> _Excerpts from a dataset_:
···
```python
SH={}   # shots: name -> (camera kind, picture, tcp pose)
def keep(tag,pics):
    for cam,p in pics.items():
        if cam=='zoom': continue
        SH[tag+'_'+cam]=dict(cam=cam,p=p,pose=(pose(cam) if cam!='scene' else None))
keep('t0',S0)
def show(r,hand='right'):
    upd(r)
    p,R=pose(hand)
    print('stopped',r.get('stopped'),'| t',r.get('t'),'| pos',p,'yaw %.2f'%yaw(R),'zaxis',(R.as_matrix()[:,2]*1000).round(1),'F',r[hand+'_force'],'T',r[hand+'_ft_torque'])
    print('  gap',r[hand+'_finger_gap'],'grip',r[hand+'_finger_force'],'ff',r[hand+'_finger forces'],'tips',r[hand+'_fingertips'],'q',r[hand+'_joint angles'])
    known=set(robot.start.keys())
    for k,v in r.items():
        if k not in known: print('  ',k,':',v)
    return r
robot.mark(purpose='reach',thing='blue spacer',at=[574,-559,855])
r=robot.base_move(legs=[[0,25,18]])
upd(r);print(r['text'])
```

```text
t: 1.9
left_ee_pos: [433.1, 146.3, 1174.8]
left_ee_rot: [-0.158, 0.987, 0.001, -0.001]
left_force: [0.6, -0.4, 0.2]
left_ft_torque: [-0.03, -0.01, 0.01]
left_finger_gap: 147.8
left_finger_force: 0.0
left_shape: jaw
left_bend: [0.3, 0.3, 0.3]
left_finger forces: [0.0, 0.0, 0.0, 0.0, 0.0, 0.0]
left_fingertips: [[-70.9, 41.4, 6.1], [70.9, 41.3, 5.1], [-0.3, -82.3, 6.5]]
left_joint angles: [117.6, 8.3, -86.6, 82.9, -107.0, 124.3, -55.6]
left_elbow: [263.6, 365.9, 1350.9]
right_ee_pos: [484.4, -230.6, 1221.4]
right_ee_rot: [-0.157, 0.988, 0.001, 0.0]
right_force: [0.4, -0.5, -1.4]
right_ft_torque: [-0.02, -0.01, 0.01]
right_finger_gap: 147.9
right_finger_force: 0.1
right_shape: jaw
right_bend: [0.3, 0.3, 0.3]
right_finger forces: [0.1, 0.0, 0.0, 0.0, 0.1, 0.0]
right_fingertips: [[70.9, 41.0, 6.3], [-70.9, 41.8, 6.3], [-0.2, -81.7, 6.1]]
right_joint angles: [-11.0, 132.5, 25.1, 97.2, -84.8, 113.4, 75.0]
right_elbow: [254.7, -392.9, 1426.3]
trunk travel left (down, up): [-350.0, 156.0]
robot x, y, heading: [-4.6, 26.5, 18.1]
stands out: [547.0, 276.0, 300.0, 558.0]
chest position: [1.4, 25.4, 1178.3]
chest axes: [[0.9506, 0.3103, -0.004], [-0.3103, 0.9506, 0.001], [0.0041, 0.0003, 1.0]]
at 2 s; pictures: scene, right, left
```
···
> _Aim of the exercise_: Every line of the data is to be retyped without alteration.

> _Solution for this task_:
```python
SH={}   # shots: name -> (camera kind, picture, tcp pose)
def keep(tag,pics):
    for cam,p in pics.items():
        if cam=='zoom': continue
        SH[tag+'_'+cam]=dict(cam=cam,p=p,pose=(pose(cam) if cam!='scene' else None))
keep('t0',S0)
def show(r,hand='right'):
    upd(r)
    p,R=pose(hand)
    print('stopped',r.get('stopped'),'| t',r.get('t'),'| pos',p,'yaw %.2f'%yaw(R),'zaxis',(R.as_matrix()[:,2]*1000).round(1),'F',r[hand+'_force'],'T',r[hand+'_ft_torque'])
    print('  gap',r[hand+'_finger_gap'],'grip',r[hand+'_finger_force'],'ff',r[hand+'_finger forces'],'tips',r[hand+'_fingertips'],'q',r[hand+'_joint angles'])
    known=set(robot.start.keys())
    for k,v in r.items():
        if k not in known: print('  ',k,':',v)
    return r
robot.mark(purpose='reach',thing='blue spacer',at=[574,-559,855])
r=robot.base_move(legs=[[0,25,18]])
upd(r);print(r['text'])
```

```text
t: 1.9
left_ee_pos: [433.1, 146.3, 1174.8]
left_ee_rot: [-0.158, 0.987, 0.001, -0.001]
left_force: [0.6, -0.4, 0.2]
left_ft_torque: [-0.03, -0.01, 0.01]
left_finger_gap: 147.8
left_finger_force: 0.0
left_shape: jaw
left_bend: [0.3, 0.3, 0.3]
left_finger forces: [0.0, 0.0, 0.0, 0.0, 0.0, 0.0]
left_fingertips: [[-70.9, 41.4, 6.1], [70.9, 41.3, 5.1], [-0.3, -82.3, 6.5]]
left_joint angles: [117.6, 8.3, -86.6, 82.9, -107.0, 124.3, -55.6]
left_elbow: [263.6, 365.9, 1350.9]
right_ee_pos: [484.4, -230.6, 1221.4]
right_ee_rot: [-0.157, 0.988, 0.001, 0.0]
right_force: [0.4, -0.5, -1.4]
right_ft_torque: [-0.02, -0.01, 0.01]
right_finger_gap: 147.9
right_finger_force: 0.1
right_shape: jaw
right_bend: [0.3, 0.3, 0.3]
right_finger forces: [0.1, 0.0, 0.0, 0.0, 0.1, 0.0]
right_fingertips: [[70.9, 41.0, 6.3], [-70.9, 41.8, 6.3], [-0.2, -81.7, 6.1]]
right_joint angles: [-11.0, 132.5, 25.1, 97.2, -84.8, 113.4, 75.0]
right_elbow: [254.7, -392.9, 1426.3]
trunk travel left (down, up): [-350.0, 156.0]
robot x, y, heading: [-4.6, 26.5, 18.1]
stands out: [547.0, 276.0, 300.0, 558.0]
chest position: [1.4, 25.4, 1178.3]
chest axes: [[0.9506, 0.3103, -0.004], [-0.3103, 0.9506, 0.001], [0.0041, 0.0003, 1.0]]
at 2 s; pictures: scene, right, left
```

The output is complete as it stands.